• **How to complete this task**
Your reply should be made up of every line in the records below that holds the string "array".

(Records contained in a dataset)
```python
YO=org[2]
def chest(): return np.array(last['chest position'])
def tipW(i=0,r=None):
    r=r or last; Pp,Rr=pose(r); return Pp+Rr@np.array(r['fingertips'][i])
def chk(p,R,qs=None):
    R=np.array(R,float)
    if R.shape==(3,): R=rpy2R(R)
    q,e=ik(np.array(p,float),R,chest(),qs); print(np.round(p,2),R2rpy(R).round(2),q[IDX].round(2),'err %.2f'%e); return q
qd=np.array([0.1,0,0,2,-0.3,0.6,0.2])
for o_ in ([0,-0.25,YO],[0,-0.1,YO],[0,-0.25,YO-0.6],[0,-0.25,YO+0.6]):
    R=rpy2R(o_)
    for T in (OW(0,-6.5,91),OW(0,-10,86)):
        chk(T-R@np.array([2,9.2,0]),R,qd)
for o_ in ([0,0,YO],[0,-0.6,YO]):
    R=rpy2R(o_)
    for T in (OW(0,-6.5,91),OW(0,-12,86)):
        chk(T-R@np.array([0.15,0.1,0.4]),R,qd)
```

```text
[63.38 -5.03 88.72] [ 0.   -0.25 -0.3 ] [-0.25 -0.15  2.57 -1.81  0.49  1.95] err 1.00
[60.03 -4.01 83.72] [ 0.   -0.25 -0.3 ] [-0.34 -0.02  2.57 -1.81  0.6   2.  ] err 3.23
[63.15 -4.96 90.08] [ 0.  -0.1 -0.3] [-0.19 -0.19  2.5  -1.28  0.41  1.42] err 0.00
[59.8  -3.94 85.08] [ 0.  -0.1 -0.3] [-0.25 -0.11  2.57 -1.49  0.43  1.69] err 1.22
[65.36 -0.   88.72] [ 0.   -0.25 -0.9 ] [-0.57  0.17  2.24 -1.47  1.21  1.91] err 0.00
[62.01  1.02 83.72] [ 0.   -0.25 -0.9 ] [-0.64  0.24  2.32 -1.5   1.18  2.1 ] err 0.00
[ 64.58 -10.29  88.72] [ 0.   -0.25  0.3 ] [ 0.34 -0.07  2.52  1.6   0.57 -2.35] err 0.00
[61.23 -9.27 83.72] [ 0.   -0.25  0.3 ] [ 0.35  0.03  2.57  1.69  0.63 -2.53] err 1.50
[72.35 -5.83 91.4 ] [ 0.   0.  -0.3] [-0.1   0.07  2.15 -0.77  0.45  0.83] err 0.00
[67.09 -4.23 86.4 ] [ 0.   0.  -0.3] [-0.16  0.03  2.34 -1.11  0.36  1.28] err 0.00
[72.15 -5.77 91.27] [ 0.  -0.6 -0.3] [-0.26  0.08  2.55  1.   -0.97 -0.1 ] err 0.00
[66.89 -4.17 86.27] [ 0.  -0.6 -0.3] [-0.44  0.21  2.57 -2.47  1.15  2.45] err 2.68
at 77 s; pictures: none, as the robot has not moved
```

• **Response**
def chest(): return np.array(last['chest position'])
    r=r or last; Pp,Rr=pose(r); return Pp+Rr@np.array(r['fingertips'][i])
    R=np.array(R,float)
    q,e=ik(np.array(p,float),R,chest(),qs); print(np.round(p,2),R2rpy(R).round(2),q[IDX].round(2),'err %.2f'%e); return q
qd=np.array([0.1,0,0,2,-0.3,0.6,0.2])
        chk(T-R@np.array([2,9.2,0]),R,qd)
        chk(T-R@np.array([0.15,0.1,0.4]),R,qd)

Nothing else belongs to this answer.